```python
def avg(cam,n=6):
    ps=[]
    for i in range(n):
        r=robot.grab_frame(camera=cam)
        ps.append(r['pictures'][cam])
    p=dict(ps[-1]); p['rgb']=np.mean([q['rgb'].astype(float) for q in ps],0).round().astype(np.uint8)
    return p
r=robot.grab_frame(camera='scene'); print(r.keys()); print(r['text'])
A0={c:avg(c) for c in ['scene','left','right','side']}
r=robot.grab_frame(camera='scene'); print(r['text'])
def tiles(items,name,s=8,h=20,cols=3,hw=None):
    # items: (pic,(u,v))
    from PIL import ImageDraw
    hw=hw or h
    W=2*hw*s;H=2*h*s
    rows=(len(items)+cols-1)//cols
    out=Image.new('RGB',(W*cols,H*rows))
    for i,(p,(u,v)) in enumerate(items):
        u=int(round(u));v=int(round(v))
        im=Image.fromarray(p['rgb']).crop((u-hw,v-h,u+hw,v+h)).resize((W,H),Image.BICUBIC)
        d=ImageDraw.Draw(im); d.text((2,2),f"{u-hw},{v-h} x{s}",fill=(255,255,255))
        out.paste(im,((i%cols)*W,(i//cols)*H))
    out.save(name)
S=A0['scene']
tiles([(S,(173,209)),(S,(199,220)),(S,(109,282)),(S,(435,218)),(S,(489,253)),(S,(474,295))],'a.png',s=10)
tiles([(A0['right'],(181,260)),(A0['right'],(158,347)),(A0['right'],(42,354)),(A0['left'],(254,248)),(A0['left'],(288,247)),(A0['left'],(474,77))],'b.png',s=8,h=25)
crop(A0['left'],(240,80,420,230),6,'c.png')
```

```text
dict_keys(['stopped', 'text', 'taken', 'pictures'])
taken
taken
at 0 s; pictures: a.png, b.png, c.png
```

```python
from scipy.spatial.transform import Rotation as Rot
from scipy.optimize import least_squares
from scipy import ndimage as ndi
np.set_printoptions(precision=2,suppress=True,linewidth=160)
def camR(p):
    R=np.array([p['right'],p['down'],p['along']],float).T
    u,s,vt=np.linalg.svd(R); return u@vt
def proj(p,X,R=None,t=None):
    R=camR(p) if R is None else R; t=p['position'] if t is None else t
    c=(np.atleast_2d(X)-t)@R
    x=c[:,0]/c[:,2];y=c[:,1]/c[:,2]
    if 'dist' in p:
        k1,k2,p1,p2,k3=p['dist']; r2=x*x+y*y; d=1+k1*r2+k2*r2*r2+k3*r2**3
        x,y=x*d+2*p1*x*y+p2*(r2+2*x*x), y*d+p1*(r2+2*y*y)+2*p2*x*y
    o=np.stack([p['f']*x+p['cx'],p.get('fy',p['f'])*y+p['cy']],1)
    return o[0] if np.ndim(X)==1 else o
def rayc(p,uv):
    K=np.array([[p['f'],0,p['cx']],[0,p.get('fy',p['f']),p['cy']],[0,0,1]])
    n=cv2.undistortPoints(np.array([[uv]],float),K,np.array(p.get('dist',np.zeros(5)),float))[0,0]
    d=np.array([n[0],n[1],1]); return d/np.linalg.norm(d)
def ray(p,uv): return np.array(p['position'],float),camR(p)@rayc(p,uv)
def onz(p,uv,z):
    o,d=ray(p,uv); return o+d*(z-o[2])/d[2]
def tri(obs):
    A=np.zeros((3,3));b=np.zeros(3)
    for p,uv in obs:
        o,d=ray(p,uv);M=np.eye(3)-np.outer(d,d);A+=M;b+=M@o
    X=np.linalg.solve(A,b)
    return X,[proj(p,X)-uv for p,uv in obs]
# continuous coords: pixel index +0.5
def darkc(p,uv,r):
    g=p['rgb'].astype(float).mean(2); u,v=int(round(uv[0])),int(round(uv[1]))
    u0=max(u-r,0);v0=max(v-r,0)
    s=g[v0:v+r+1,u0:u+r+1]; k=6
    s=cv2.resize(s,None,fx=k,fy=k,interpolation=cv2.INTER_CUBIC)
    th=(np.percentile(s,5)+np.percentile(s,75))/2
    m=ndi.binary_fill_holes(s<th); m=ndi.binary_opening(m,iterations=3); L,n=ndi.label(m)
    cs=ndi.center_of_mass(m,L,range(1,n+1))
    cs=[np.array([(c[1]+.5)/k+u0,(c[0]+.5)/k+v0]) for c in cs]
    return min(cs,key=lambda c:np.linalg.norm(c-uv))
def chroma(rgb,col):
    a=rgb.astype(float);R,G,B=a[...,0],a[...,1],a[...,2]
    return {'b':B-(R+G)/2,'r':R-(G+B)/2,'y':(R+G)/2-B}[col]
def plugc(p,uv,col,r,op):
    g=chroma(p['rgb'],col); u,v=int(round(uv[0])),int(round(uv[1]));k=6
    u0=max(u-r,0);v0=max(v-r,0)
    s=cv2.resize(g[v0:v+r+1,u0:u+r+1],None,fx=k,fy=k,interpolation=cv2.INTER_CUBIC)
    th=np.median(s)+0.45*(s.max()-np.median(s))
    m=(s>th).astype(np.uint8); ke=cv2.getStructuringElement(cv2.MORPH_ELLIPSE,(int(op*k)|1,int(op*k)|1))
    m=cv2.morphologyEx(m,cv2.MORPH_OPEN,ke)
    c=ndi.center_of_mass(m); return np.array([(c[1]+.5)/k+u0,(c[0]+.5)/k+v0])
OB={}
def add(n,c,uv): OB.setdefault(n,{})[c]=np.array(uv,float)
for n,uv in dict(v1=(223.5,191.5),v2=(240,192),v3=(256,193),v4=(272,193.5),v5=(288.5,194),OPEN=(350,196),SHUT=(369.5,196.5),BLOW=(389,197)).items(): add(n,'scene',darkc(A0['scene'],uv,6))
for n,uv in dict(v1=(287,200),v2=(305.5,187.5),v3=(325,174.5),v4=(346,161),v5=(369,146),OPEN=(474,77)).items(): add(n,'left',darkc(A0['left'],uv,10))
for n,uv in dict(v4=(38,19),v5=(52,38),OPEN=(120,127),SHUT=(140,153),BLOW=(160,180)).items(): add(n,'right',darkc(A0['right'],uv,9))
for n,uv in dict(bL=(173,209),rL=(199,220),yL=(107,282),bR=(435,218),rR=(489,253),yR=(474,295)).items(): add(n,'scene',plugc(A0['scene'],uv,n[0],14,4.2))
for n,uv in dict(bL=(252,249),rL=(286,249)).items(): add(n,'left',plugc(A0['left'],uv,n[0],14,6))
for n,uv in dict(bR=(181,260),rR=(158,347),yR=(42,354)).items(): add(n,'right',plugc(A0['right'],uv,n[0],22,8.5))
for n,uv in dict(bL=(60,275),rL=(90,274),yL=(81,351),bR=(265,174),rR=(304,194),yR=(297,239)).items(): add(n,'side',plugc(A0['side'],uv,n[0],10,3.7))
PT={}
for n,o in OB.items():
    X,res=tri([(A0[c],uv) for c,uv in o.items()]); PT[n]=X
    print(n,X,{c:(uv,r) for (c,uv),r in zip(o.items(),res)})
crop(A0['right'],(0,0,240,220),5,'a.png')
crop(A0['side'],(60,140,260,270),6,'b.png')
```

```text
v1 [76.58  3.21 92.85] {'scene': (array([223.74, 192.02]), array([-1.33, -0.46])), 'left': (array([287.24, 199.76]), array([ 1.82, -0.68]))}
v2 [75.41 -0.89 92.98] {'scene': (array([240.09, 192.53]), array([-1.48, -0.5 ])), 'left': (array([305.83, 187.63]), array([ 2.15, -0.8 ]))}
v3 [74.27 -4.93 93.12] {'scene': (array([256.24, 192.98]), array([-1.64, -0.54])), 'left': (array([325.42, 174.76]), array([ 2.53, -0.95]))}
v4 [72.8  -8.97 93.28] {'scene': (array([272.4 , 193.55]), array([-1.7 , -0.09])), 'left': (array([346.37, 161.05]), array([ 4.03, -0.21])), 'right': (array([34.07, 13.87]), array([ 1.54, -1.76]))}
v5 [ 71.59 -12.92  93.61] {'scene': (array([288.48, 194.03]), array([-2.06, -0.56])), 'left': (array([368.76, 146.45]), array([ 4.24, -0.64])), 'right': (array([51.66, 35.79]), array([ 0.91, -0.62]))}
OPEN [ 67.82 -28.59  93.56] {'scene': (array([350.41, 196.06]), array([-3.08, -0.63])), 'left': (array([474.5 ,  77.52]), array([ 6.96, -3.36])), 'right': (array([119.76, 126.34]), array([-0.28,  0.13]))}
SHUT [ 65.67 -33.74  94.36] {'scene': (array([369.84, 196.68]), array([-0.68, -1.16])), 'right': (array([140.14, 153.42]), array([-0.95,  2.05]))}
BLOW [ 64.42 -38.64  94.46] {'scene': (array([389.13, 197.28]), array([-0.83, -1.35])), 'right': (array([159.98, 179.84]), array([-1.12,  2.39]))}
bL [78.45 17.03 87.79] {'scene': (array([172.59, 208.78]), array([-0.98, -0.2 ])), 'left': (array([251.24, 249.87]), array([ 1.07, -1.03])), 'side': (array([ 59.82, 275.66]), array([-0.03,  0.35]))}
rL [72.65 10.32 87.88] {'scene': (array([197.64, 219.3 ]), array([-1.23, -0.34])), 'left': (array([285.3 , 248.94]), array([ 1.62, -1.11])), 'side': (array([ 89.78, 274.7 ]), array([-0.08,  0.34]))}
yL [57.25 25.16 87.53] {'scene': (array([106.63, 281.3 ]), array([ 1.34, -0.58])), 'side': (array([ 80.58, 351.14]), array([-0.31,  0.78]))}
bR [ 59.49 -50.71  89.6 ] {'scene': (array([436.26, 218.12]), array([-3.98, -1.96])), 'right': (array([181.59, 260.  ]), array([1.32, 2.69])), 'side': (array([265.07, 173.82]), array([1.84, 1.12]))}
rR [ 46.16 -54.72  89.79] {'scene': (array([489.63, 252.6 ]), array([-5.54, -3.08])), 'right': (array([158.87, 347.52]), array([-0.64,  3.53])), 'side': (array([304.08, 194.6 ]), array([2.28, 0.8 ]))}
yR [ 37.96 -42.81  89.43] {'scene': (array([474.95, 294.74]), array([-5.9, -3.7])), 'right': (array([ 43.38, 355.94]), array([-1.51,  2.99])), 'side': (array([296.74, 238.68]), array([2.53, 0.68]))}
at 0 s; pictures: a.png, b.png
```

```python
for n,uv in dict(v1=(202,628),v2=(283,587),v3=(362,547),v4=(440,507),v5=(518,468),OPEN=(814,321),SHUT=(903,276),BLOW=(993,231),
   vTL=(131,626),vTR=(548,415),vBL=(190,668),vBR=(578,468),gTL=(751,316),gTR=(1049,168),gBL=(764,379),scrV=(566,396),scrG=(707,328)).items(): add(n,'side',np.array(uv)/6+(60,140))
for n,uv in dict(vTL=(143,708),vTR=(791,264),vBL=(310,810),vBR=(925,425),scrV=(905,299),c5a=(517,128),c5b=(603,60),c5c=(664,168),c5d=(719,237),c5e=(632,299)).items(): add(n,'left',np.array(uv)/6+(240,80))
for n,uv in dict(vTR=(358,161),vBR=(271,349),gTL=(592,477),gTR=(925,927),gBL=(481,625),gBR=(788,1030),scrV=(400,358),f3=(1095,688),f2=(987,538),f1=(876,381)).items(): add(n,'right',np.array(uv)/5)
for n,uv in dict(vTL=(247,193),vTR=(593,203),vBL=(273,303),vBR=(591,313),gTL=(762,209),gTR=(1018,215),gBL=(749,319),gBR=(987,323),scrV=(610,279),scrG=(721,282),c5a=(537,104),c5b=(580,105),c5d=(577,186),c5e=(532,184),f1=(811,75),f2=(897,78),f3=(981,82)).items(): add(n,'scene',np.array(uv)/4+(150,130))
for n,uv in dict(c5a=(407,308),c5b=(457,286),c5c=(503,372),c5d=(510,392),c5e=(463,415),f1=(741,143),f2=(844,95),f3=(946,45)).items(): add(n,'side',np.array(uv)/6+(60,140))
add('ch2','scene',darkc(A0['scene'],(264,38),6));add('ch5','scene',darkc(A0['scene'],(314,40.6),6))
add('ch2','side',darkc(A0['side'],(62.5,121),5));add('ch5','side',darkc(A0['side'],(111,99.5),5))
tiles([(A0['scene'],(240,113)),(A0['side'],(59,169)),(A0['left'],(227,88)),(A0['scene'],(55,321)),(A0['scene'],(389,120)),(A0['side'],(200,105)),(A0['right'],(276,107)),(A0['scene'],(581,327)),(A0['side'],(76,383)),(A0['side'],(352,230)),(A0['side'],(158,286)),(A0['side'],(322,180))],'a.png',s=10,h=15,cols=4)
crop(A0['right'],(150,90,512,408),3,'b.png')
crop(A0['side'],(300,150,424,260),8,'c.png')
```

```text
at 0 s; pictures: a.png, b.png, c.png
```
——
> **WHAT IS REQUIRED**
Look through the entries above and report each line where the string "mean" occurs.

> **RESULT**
    p=dict(ps[-1]); p['rgb']=np.mean([q['rgb'].astype(float) for q in ps],0).round().astype(np.uint8)
    g=p['rgb'].astype(float).mean(2); u,v=int(round(uv[0])),int(round(uv[1]))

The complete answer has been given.